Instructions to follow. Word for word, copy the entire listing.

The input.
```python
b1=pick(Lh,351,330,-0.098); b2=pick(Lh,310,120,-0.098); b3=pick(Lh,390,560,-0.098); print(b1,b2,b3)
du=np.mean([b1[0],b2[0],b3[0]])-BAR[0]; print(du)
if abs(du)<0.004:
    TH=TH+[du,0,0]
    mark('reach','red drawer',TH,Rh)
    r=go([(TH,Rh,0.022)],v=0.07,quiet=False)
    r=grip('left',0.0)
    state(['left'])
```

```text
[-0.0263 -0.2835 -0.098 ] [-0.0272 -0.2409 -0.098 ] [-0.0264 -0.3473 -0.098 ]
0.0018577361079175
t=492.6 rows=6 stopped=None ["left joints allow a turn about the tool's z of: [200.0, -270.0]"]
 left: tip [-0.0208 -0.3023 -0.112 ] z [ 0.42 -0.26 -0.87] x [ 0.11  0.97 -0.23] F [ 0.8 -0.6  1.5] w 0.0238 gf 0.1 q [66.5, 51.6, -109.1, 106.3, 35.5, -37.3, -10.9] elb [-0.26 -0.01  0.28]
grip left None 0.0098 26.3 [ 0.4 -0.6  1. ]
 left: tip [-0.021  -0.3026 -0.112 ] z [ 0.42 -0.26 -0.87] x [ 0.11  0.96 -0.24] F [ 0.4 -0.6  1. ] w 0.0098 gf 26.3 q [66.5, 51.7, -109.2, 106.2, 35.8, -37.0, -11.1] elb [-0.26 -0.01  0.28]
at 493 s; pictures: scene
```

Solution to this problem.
```python
b1=pick(Lh,351,330,-0.098); b2=pick(Lh,310,120,-0.098); b3=pick(Lh,390,560,-0.098); print(b1,b2,b3)
du=np.mean([b1[0],b2[0],b3[0]])-BAR[0]; print(du)
if abs(du)<0.004:
    TH=TH+[du,0,0]
    mark('reach','red drawer',TH,Rh)
    r=go([(TH,Rh,0.022)],v=0.07,quiet=False)
    r=grip('left',0.0)
    state(['left'])
```

```text
[-0.0263 -0.2835 -0.098 ] [-0.0272 -0.2409 -0.098 ] [-0.0264 -0.3473 -0.098 ]
0.0018577361079175
t=492.6 rows=6 stopped=None ["left joints allow a turn about the tool's z of: [200.0, -270.0]"]
 left: tip [-0.0208 -0.3023 -0.112 ] z [ 0.42 -0.26 -0.87] x [ 0.11  0.97 -0.23] F [ 0.8 -0.6  1.5] w 0.0238 gf 0.1 q [66.5, 51.6, -109.1, 106.3, 35.5, -37.3, -10.9] elb [-0.26 -0.01  0.28]
grip left None 0.0098 26.3 [ 0.4 -0.6  1. ]
 left: tip [-0.021  -0.3026 -0.112 ] z [ 0.42 -0.26 -0.87] x [ 0.11  0.96 -0.24] F [ 0.4 -0.6  1. ] w 0.0098 gf 26.3 q [66.5, 51.7, -109.2, 106.2, 35.8, -37.0, -11.1] elb [-0.26 -0.01  0.28]
at 493 s; pictures: scene
```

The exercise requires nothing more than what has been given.